Strategic Planning Models To Help You To Understand Your Strategic Environment

The most famous strategic planning models and tools to look at the winder industry and economic environment are:

Michael Porter’s Five Forces

This is perhaps the most famous strategy model as it takes an industrial economics based approach to understanding what makes an industry attractive or unattractive.

Michael Porter Five Forces – this summary links through to more detailed explanations of the five forces.

PEST Analysis

For wider environmental scanning and for understanding how the five forces may change in the future, the versions of PEST analysis are very helpful. To confuse things there are slightly different acronyms – PESTER (the one I tend to use), PESTEL, STEP

PEST Analysis

SKEPTIC Analysis

One strategy consultancy combined the five forces and PEST analysis strategy models to create a SKEPTIC which I thought was clever.

SKEPTIC Environmental Planning

The Life Cycle Model

A strategy model to show you general trends of evolutions from beginning to end.

Probably its most famous version is the product life cycle which goes through the introduction, growth, maturity and decline stages which can be useful for thinking about demand trends.

It can be widened from products to industry life cycles where a new product creates a new industry with a repeat of the main stages and with an extra stage squeezed in between growth and maturity – shakeout.

I’ve also widened out the life cycle model to look at underlying customer / consumer needs.

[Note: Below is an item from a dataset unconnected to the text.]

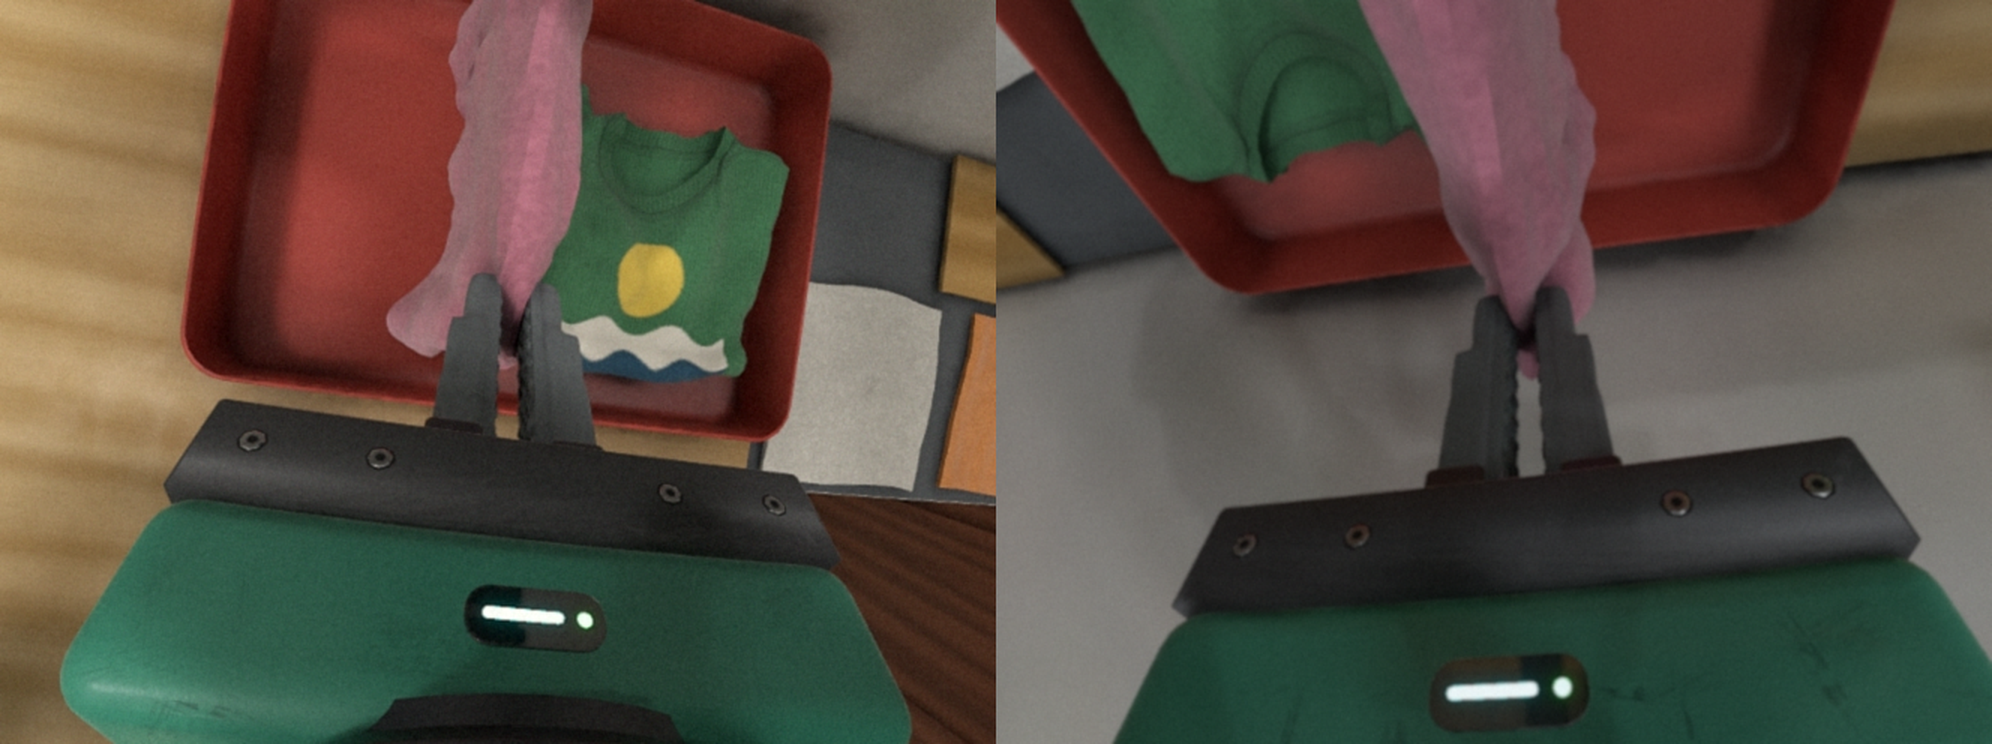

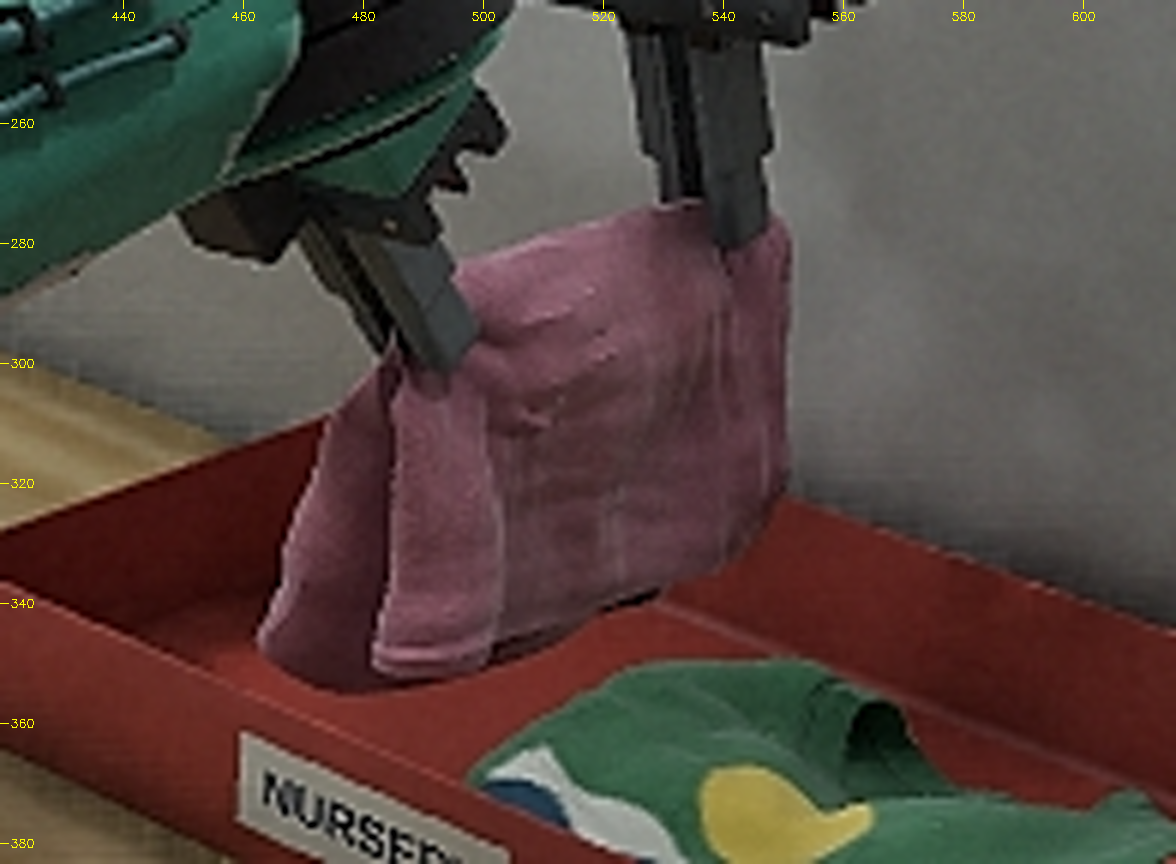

There may be a personal computer industry at the moment but it is currently the best way to solve the customer need of creating, sharing and managing information.

Strategic Planning Models To Help You To Establish Competitive Advantage

Generic Strategies

Rivalling the Five Forces as the most famous strategy model is another from Michael Porter, the generic business strategies of competitive advantage:

  • Lowest cost
  • Differentiation
  • Focus

Both were introduced in the classic book Competitive Strategy and I talk about them in this article on generic strategies and the danger of being caught “stuck in the middle”.

The Value Chain

In his follow up book, Competitive Advantage, Michael Porter introduced the value chain for helping managers to analyse and build competitive advantage based on low cost or differentiation.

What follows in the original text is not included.